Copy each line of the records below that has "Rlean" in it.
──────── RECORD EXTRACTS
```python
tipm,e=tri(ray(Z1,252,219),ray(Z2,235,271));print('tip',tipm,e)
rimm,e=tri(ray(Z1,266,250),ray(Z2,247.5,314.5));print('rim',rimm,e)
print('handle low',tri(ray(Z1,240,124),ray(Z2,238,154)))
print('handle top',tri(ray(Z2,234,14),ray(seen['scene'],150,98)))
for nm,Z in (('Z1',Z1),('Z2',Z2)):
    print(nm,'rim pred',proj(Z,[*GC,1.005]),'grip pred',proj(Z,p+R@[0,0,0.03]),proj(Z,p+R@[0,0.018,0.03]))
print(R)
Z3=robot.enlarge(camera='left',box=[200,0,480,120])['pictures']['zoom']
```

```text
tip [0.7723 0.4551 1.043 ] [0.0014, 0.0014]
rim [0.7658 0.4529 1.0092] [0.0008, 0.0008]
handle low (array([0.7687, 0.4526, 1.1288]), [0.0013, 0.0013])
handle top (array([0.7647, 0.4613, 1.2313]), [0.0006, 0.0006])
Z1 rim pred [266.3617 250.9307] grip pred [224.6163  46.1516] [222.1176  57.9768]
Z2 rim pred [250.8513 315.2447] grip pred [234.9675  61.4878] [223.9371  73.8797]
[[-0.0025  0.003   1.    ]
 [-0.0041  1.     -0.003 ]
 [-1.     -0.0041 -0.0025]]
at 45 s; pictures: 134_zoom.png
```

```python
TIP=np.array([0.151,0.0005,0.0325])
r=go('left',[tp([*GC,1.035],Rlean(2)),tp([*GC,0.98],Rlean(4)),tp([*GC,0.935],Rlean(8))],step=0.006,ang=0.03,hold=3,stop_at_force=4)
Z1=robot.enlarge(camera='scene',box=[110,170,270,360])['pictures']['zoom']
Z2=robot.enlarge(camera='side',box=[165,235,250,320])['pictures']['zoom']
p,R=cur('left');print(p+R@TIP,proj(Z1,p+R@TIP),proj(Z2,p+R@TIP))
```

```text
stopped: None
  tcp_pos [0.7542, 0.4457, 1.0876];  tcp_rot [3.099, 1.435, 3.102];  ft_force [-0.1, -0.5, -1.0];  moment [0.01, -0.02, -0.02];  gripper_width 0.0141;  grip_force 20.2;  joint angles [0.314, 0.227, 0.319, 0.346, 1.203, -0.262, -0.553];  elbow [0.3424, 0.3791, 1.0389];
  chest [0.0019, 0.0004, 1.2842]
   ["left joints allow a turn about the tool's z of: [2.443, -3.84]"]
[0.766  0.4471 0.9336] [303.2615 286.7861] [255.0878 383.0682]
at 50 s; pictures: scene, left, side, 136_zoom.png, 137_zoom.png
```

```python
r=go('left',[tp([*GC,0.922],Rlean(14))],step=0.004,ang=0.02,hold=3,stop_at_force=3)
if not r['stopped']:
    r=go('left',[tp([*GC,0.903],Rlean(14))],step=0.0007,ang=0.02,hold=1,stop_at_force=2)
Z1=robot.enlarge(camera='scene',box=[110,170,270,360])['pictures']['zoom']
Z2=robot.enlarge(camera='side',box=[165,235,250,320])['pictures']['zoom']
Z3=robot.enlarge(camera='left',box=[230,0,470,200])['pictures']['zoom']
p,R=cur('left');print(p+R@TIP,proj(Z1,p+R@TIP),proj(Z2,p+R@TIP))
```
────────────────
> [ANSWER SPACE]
r=go('left',[tp([*GC,1.035],Rlean(2)),tp([*GC,0.98],Rlean(4)),tp([*GC,0.935],Rlean(8))],step=0.006,ang=0.03,hold=3,stop_at_force=4)
r=go('left',[tp([*GC,0.922],Rlean(14))],step=0.004,ang=0.02,hold=3,stop_at_force=3)
    r=go('left',[tp([*GC,0.903],Rlean(14))],step=0.0007,ang=0.02,hold=1,stop_at_force=2)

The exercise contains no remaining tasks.